In a previous paper (Casini & Landi Degl'Innocenti 1993, hereafter referred to as CL93), we attacked the problem of the formation of hydrogen lines in the presence of simultaneous electric and magnetic fields. There we gave the relevant formulae needed for the construction of the propagation matrix, which enters the vector radiative-transfer equation (VRTE) for polarized radiation.
In principle, the simultaneous solution of the VRTE and of the statistical equilibrium equations for the density-matrix elements of the atomic system would determine the Stokes profiles of any given spectral line at any optical (or geometrical) depth in the plasma structure under investigation (e.g., Landi Degl'Innocenti 1983). In practice, however, this goal is very seldom achieved because of the enormous complexity of the problem, especially when non-LTE effects resulting in atomic polarization (e.g., anisotropy of the radiation field) are accounted for.
In general, the presence of external fields further complicates the problem, if it is expected that the fields may vary within the plasma structure under investigation.
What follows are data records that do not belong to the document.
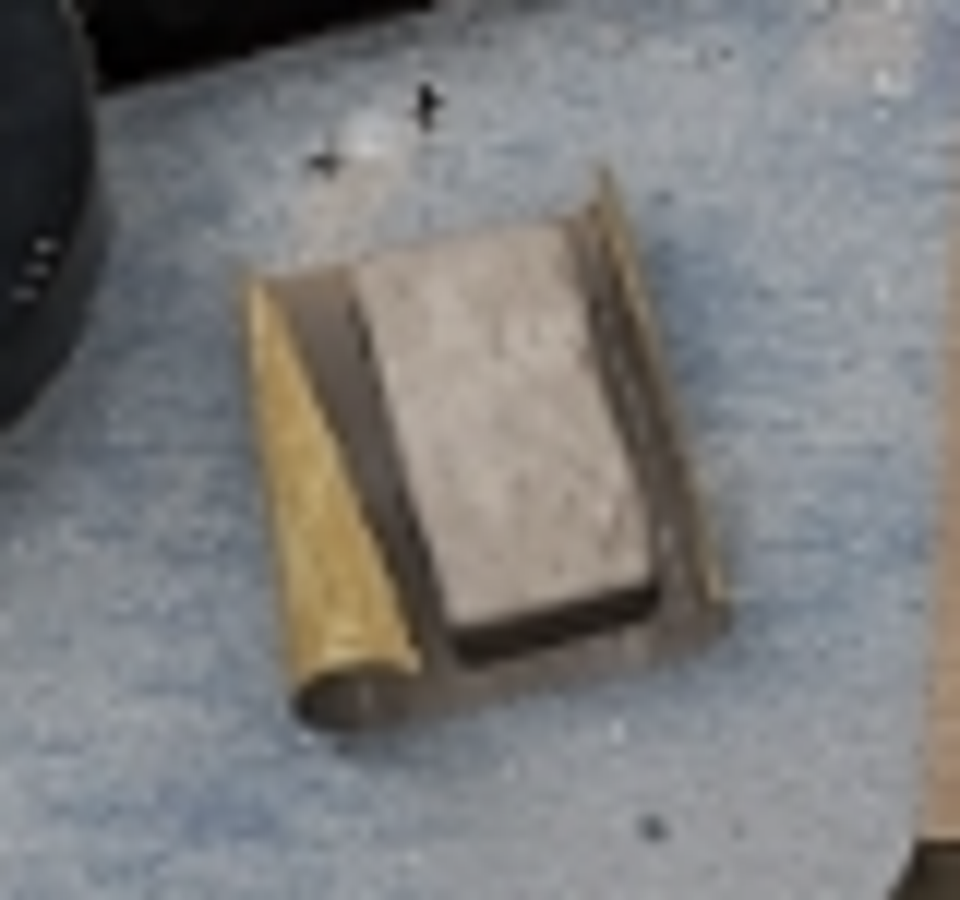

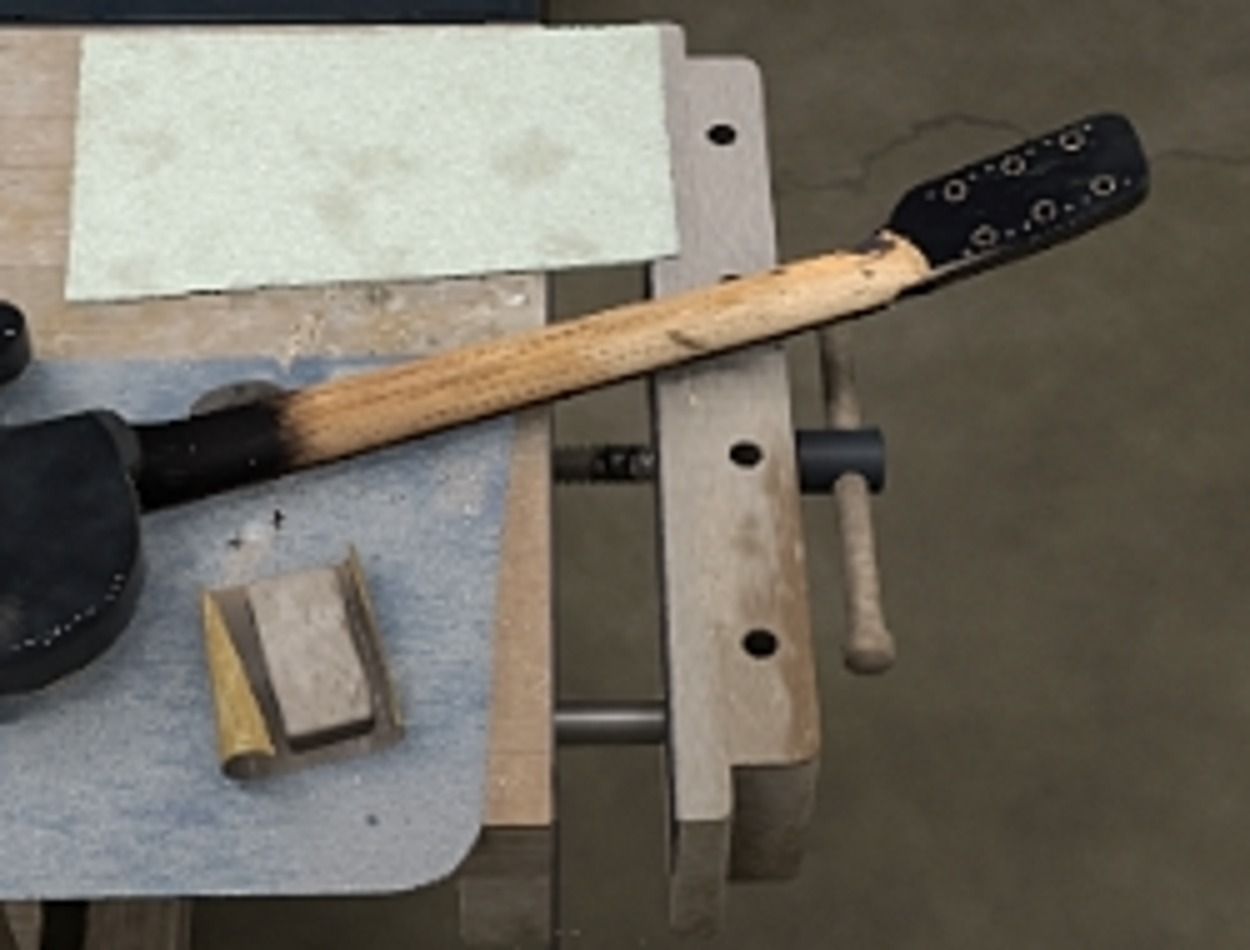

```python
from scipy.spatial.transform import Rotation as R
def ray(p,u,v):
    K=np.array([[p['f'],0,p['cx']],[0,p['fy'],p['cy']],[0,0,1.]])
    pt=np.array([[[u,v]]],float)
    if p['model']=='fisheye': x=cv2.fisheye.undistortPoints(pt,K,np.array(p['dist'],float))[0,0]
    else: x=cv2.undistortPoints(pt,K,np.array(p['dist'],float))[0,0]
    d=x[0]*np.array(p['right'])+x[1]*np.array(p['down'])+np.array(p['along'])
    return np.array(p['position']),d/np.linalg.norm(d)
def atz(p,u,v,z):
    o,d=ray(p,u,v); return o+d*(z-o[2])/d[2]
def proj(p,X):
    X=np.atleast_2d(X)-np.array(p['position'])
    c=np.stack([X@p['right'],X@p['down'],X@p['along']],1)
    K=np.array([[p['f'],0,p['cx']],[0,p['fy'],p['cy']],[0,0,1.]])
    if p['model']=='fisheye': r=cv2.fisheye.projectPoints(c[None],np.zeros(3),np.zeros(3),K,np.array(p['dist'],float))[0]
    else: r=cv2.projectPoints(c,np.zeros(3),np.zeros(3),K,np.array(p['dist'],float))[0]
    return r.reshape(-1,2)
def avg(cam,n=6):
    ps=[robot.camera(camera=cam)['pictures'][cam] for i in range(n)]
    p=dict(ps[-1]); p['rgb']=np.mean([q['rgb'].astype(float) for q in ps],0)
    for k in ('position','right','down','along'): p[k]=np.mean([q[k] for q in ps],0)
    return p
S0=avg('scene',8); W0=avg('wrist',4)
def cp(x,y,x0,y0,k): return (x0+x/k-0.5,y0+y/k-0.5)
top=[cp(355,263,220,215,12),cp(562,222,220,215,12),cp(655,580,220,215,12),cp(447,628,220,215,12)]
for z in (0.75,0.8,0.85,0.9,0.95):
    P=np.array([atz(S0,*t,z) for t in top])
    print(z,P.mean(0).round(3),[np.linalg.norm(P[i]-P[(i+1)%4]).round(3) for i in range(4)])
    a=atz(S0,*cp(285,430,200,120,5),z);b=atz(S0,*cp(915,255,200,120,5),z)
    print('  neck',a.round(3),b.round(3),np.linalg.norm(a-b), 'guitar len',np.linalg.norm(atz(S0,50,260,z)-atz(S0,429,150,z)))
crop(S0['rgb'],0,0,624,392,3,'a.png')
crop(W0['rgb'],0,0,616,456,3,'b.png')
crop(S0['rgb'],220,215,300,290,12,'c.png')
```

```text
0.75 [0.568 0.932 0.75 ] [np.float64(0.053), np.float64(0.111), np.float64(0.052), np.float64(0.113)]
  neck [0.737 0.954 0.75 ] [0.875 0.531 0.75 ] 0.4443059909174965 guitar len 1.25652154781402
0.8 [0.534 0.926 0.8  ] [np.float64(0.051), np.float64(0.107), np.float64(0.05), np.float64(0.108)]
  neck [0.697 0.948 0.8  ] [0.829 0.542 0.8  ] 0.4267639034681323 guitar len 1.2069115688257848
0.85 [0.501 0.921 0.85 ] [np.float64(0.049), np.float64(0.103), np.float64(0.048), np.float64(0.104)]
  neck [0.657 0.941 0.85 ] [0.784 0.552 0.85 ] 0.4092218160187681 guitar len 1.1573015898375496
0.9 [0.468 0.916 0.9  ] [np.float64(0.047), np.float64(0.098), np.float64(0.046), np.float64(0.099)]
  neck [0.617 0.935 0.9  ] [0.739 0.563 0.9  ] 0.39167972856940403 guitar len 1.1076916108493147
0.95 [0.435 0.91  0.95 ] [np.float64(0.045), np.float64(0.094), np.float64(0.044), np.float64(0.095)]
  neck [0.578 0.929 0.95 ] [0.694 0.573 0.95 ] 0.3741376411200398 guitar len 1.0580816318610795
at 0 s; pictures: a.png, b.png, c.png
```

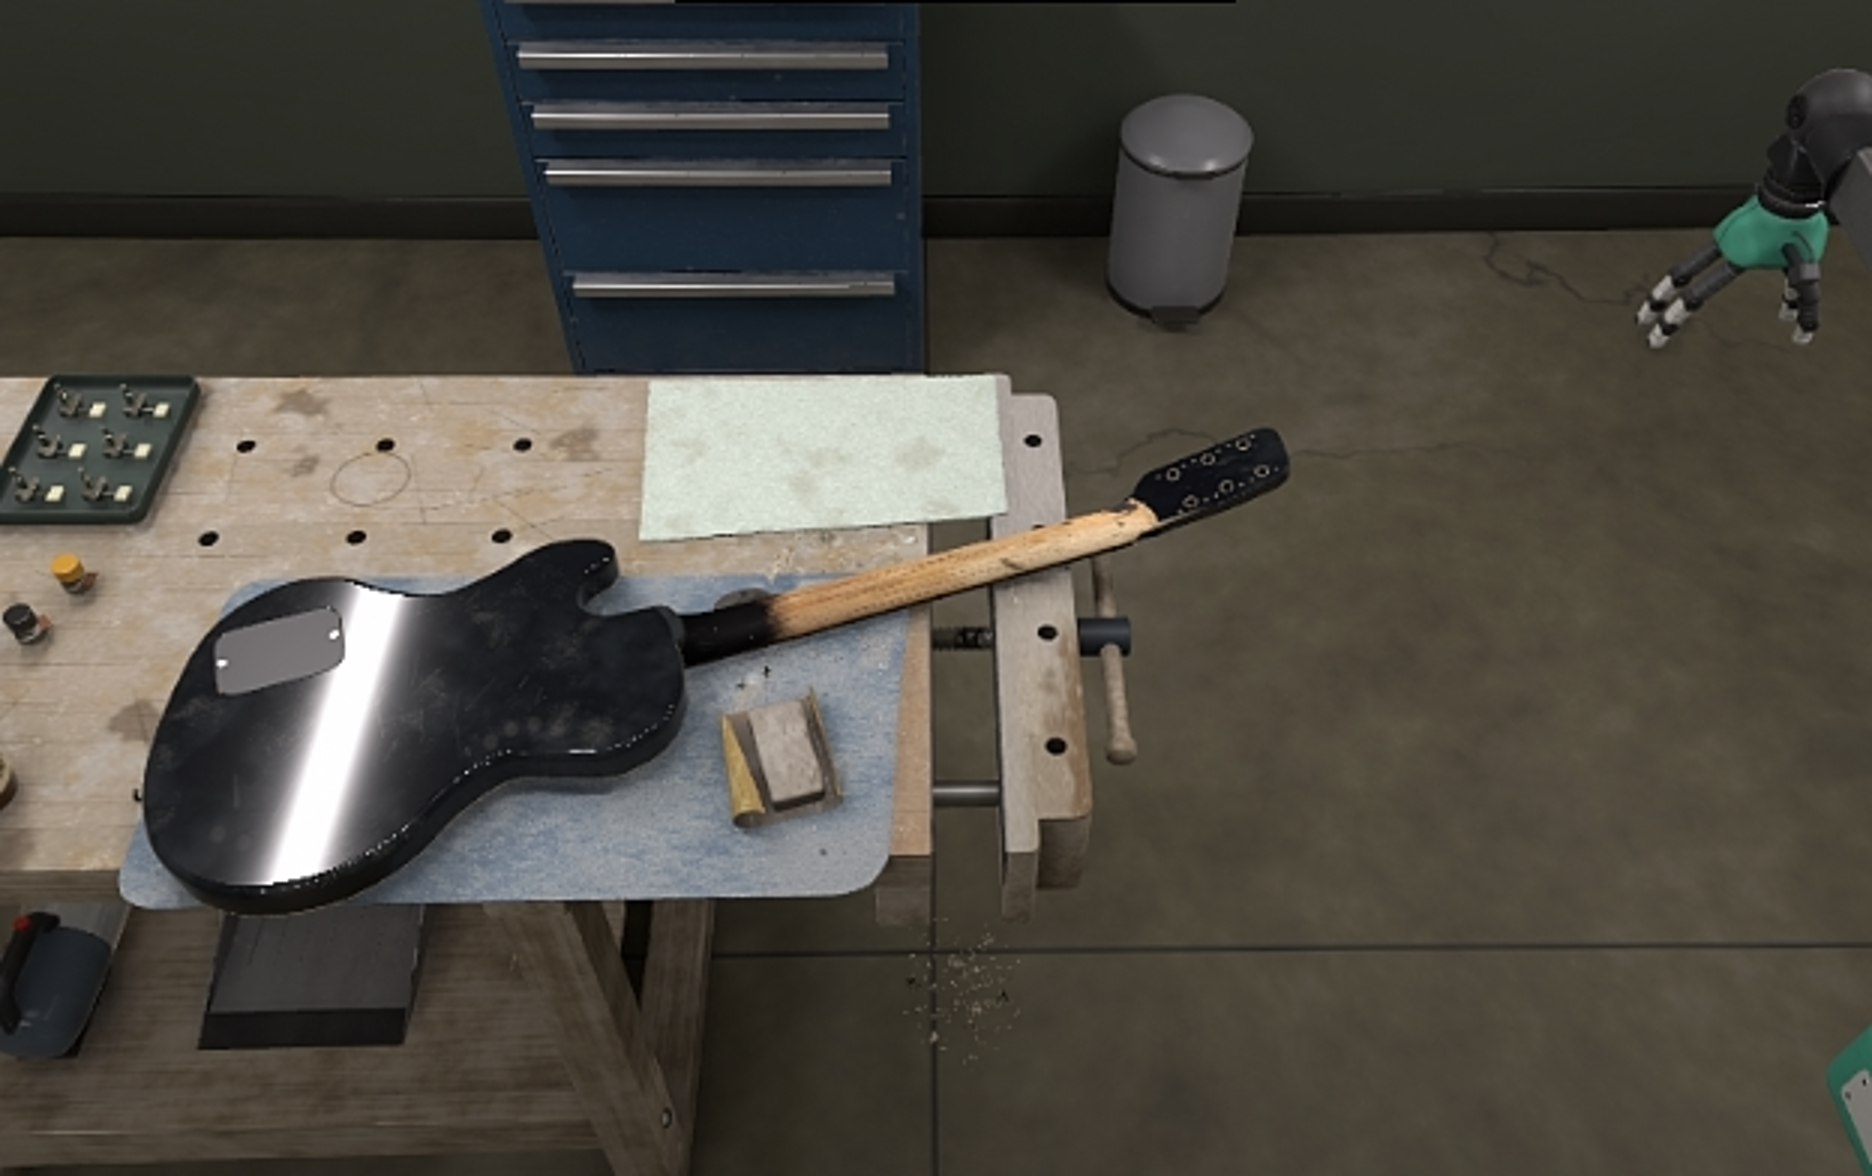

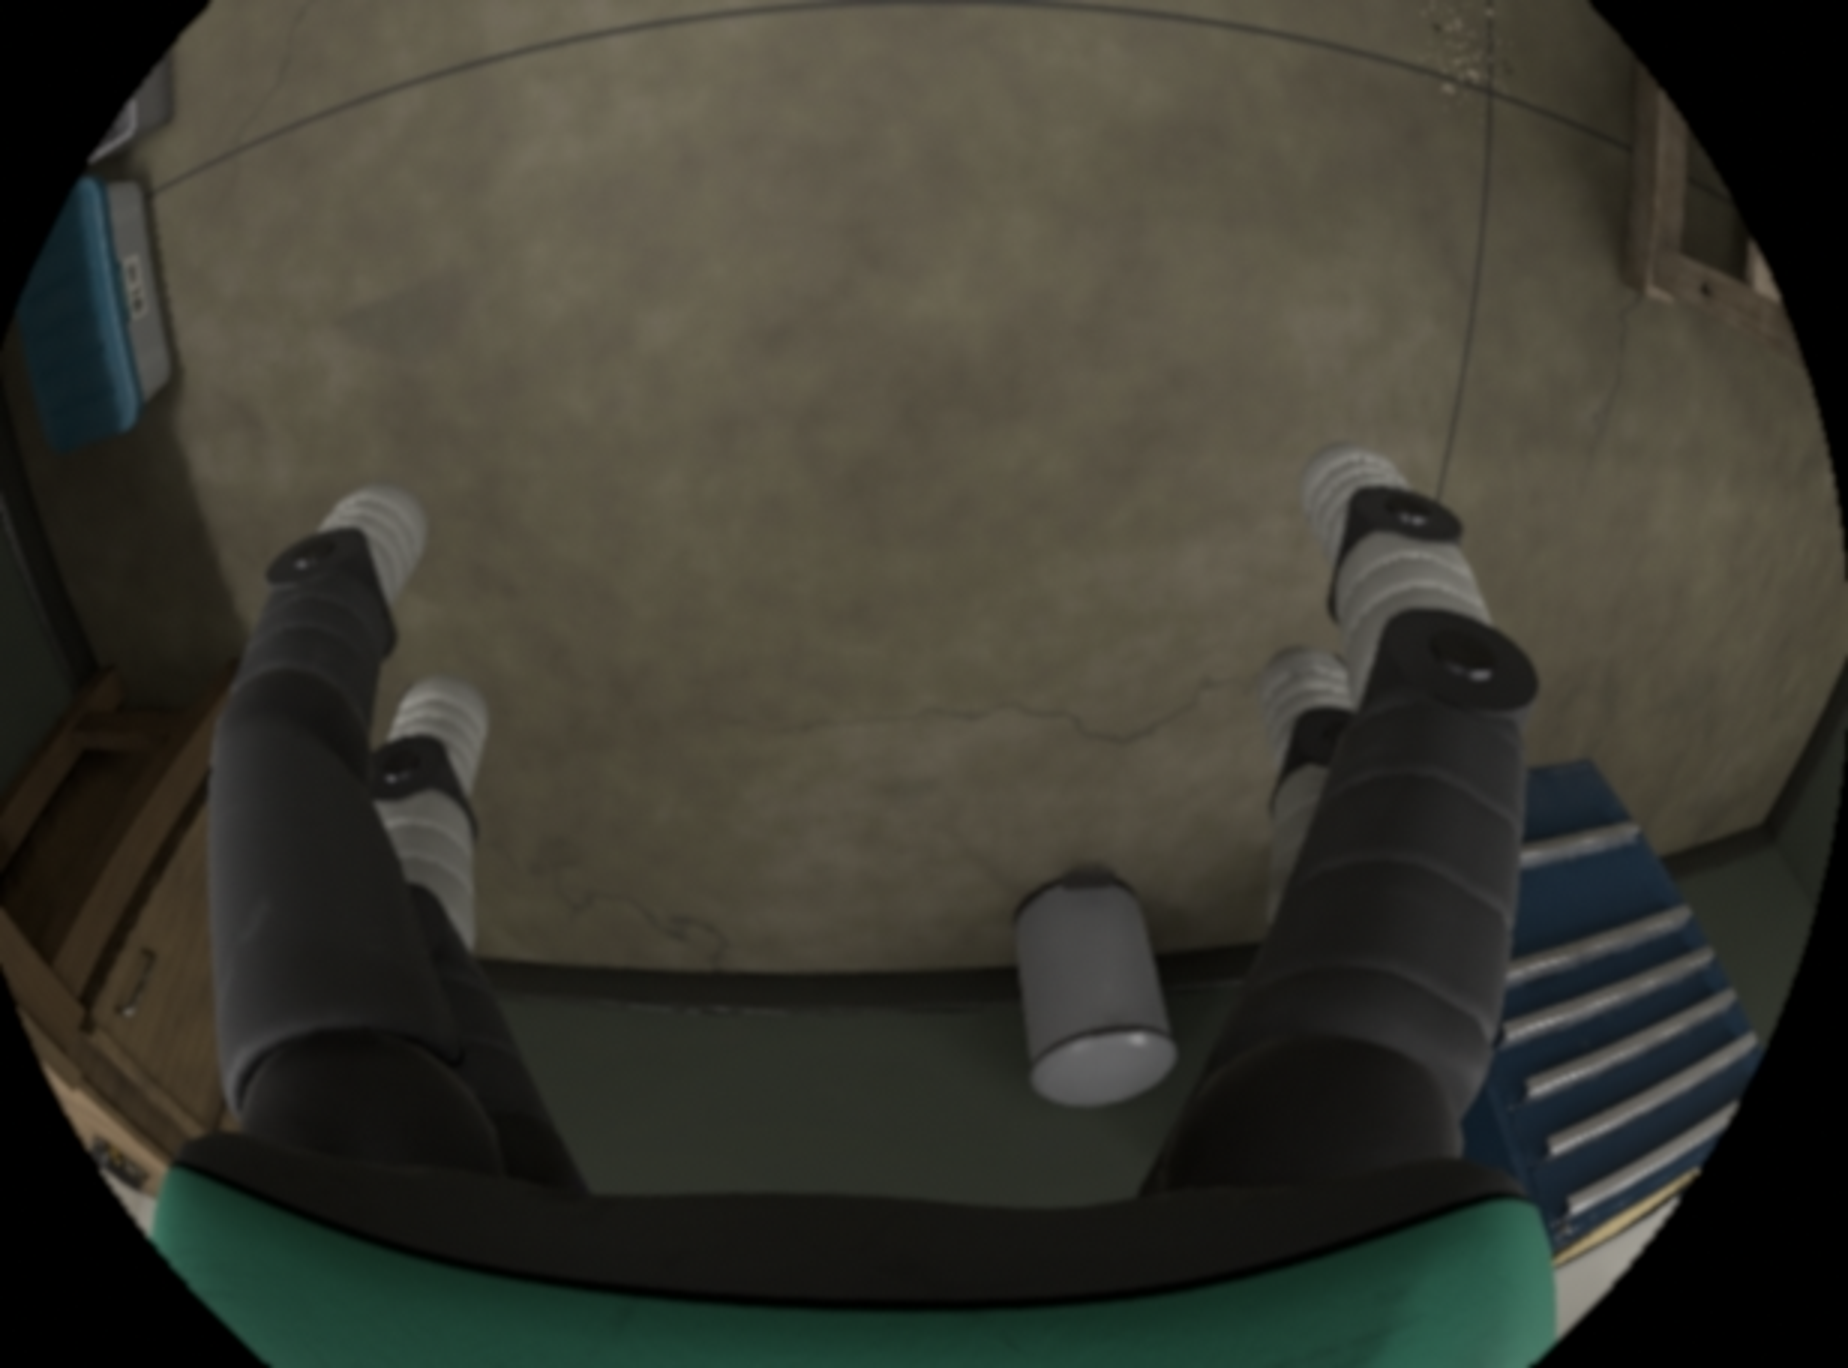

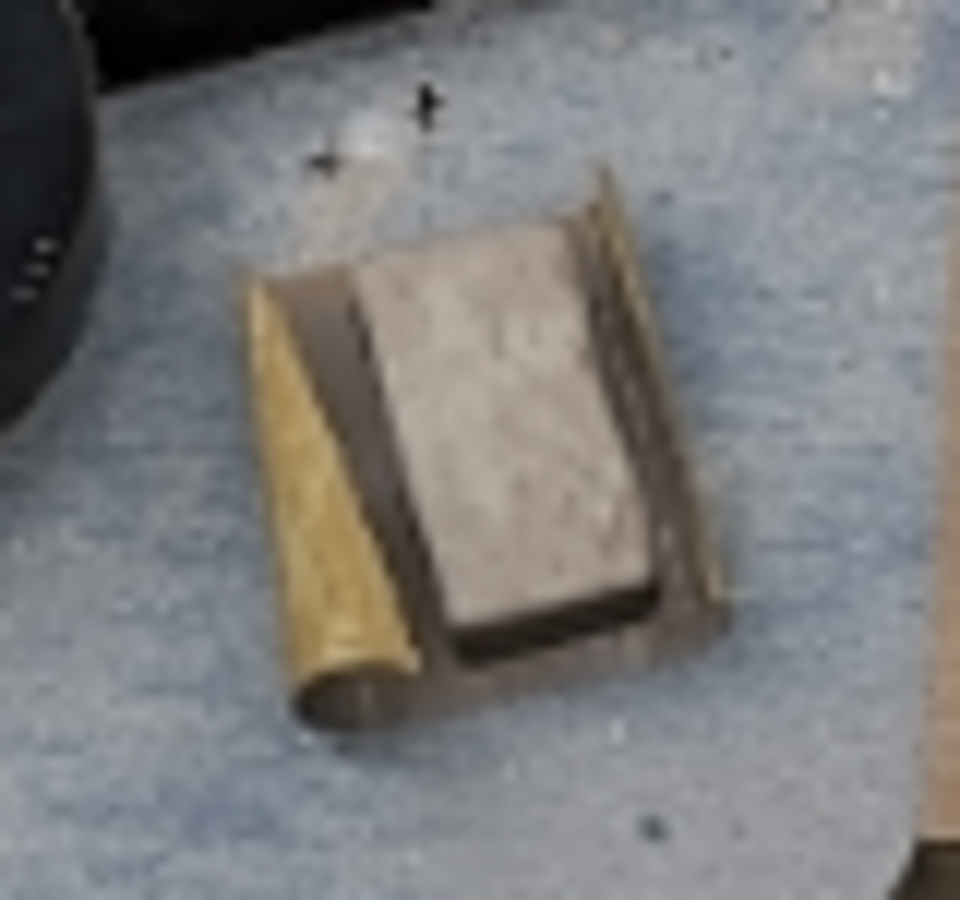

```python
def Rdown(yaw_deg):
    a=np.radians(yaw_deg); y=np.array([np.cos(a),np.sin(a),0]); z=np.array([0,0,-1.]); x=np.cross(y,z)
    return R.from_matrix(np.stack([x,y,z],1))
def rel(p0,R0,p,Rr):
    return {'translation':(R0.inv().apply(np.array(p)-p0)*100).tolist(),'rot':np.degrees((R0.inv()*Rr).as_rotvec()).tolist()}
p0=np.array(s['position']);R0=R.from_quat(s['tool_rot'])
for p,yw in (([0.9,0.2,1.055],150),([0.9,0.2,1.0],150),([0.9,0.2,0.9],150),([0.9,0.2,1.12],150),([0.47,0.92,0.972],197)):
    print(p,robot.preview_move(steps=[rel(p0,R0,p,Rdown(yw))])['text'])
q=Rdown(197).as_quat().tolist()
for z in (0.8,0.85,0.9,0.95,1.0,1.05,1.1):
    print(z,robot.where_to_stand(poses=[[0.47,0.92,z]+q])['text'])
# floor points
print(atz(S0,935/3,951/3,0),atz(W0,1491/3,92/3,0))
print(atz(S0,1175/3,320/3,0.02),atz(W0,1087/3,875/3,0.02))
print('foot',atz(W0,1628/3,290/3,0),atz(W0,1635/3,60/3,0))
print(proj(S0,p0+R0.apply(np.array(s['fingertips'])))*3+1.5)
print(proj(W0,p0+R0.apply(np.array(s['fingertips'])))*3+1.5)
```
In fact, the calculation of the propagation matrix for one configuration of the external fields may be very time consuming, and in general this calculation must be repeated at each of the intervals which subdivide the integration path of the VRTE.
In our first work on this subject (CL93), we considered a somewhat trivial application of the results there obtained, since we simply neglected atomic polarization and assumed uniform electric and magnetic fields, and a constant source function (i.e., uniform temperature), throughout the plasma structure. In addition, we assumed that the plasma were optically thin--so the integration of the VRTE boiled down to the mere calculation of the emission vector--and that the external fields were the only line-broadening mechanism present. The introduction of thermal-Doppler broadening in subsequent work (see Casini & Landi Degl'Innocenti 1995; Casini & Foukal 1996, hereafter referred to as CF96) enabled us to consider less academic, yet still limited, applications of the original results.
In the present paper, we intend to further relax the constraints imposed in our previous applications. So we will consider the formation of polarized hydrogen lines in a bounded, optically-thick slab, assuming different analytical dependences of the source function on the optical depth. The other constraints will be maintained instead, in particular the severe limitation of neglecting non-LTE effects on the populations of the atomic levels. This is, in fact, a major reason for discrepancy between observed and calculated polarization profiles, whenever our calculations are applied to cases in which, for instance, anisotropy of the radiation field cannot be neglected, such as in prominences. However, having considered different analytical forms of the source function should enable one to parameterize departures from the LTE approximation, limitedly to the problem of the validity of Boltzmann's and Saha's equations.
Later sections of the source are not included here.